Recently Disengaged from SD23
I've been reading this forum and glad I found it - there is very little other help out there for dealing with 'adult' stepkids.
I met my SO 5 years ago when his youngest DD was 18 and already away at college. He has two other kids but is estranged from both (though he is starting to reconnect with his DS, who is one year older than DD. He had a nasty divorce (long before we met) and long story short it tore the family apart. His ex-wife did major PAS on all the kids but DD (who was 14 at the time) still wanted a relationship with her father, and that made BM (who had a history of mental health problems) turn really nasty towards DD. From that standpoint, I had a lot of sympathy for what they had all gone through. When SO and I decided to move in together 4 years ago, I made it clear that his 18 year old DD was welcome to live us through college, made sure she had a room in the house (it is mine), and tried to engage with her when she was home for summers. Basically she was polite but didn't seem interested and I also had issues with her messiness, but it was typical teenage stuff so it wasn't a big deal. Her last year of undergrad was when the issues started. She was home for Thanksgiving (at my invitation) and SO spoke to her about moving out the summer after graduation, and offered (as SO and I had agreed) to keep her stuff for a year to let her get settled (she wanted to move to the Bay Area). Ever since then DD turned nasty towards me. I would bring up the issues to SO and at first he didn't see it (guilty parent syndrome). We went to counseling and he did begin to see my point of view and we agreed we wouldn't tolerate the behavior any further.
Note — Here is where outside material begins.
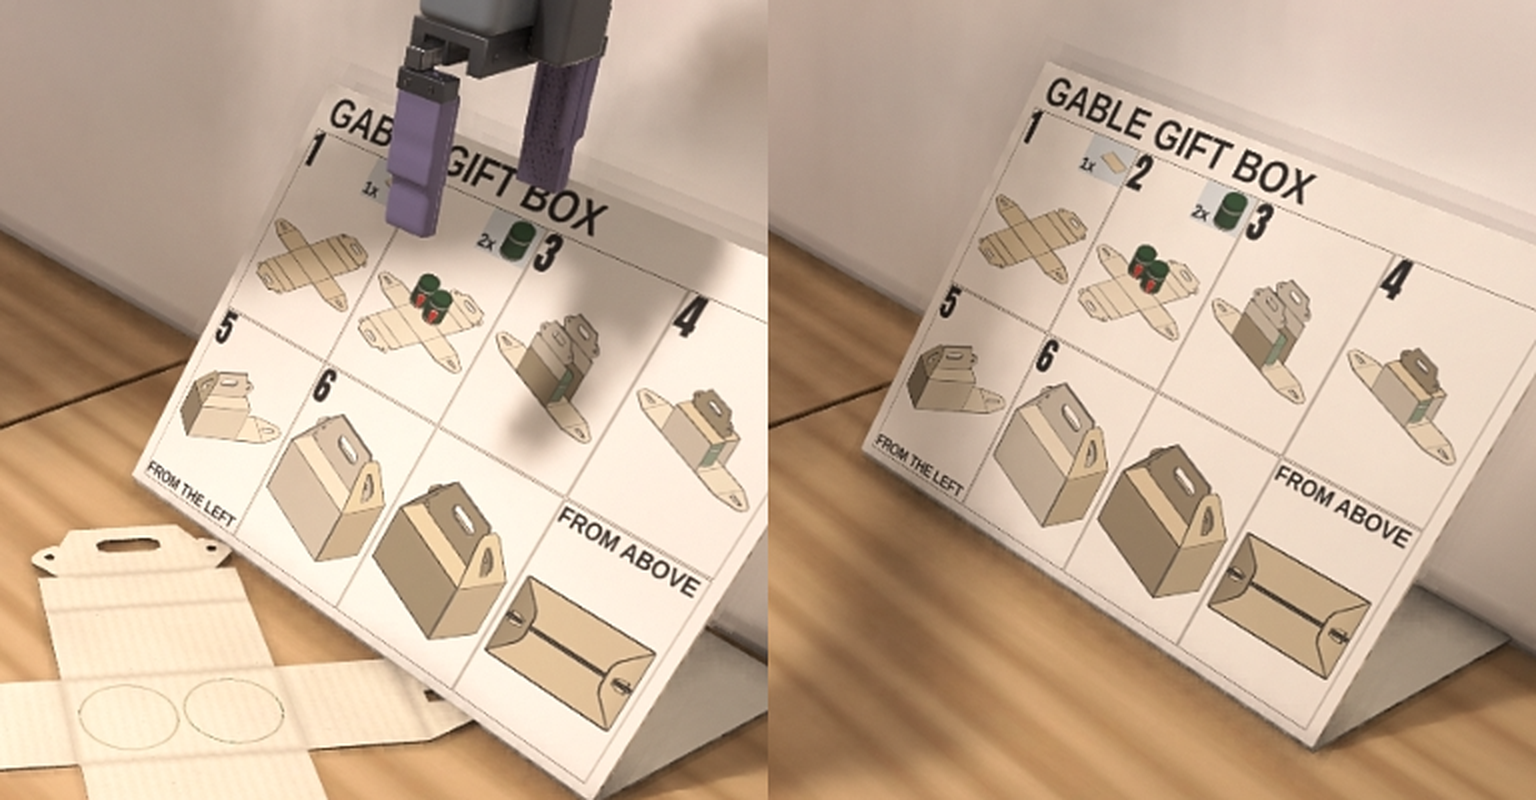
The issue is he does see DD with rose-colored glasses and doesn't notice obvious things - like a nasty tone of voice to me. DD (who is now 23) has visited about 3 times since graduation and made no effort to move things out of their room. When requested to give us a plan and timing, DD threw a fit - first silent treatment to SO, then 'crazy' texts saying SO was a bad father for not providing them a room that they were 'owed' to come and stay whenever they wanted, etc. We all agreed to go to counseling but it was a dumpster fire.
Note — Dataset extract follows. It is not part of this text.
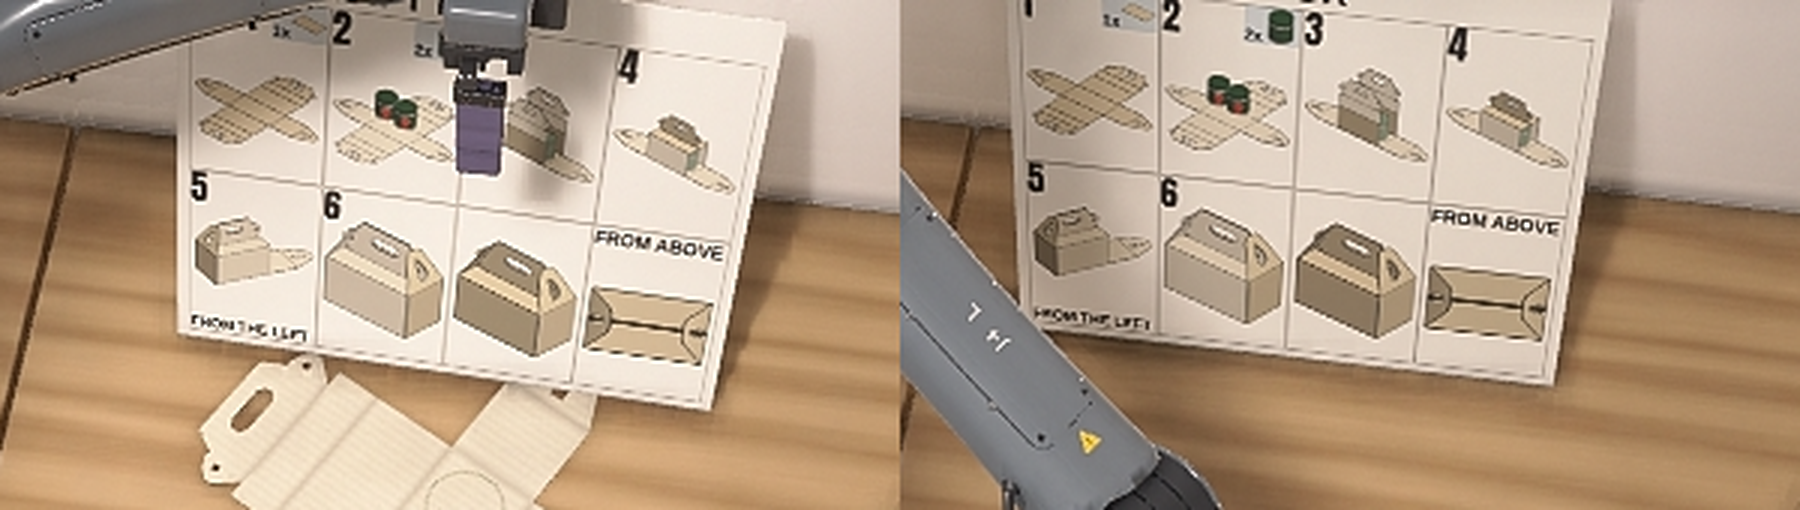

I should pause here and mention DD has many mental health issues stemming from the divorce (and maybe just inherent to DD personality). First, they suffer from PTSD/Depression/Generalized Anxiety from the years with their BM, who was verbally abusive after the seperation. Next, they are a raging narcissist and require 'special' treatment wherever they go. They are randomly vegan - meaning one day (like Thanksgiving) they will announce at the dinner table that they are vegan and can't eat anything there. Then the next day, they will ask their dad to take them to Boston Market and chow down on chicken and mac and cheese. They also think its fine to show up a whole day later than they planned when they visit and we're expected to accomodate them (this happened 3 times already). They are also identify as non-binary trans-masculine and want they/them pronouns but will 'allow' you to refer to them as he. If anyone messes up accidentally they complain non-stop and rudely, even if it was their 87 year old grandma. In other words it is always a lot of drama whenever they are around.
Anyway, we did end up getting them to move their stuff out and I feel a huge sense of relief. At the conclusion of therapy I did specifically say that I suppored DD and SO having a relationship but I would be disengaging. DD had a fit and still doesn't seem to understand, is hugely upset about 'feeling homeless' and 'not feeling comfortable to visit'. I am fortunate that SO is supportive of me and my desire to limit time with DD. He understands I was clear I wanted no children when we first met and doesn't feel like I owe his adult child anything. He has said he will go visit and it is not my problem if DD doesn't 'feel comfortable' to visit here (we did agree in therapy that DD could visit, with clear expectations on timing for the visits and that SO would 'host' - meaning I wouldn't lift a finger towards cooking, cleaning or spending time with them).
This is our first holiday season where I feel relief at not being forced to engage with DD and the associated drama. For holidays, DD whined about being lonely so I said I didn't mind if SO spent holidays with her. I have always been independent and have an active social life so I'll be spending Thanksgiving in Napa with friends, and Christmas will likely be on a ski trip with a friend (usually travel to the east coast for Christmas to see my parents but not this year due to the pandemic - I'm ok driving places but don't want to risk flying). I don't like that we'll constantly have to juggle plans like this but feel much more at peace!
Anyway sorry so long and thanks for reading. Just wanted to post my story I guess and add it to the forum, since I found other posts really helpful to me as well.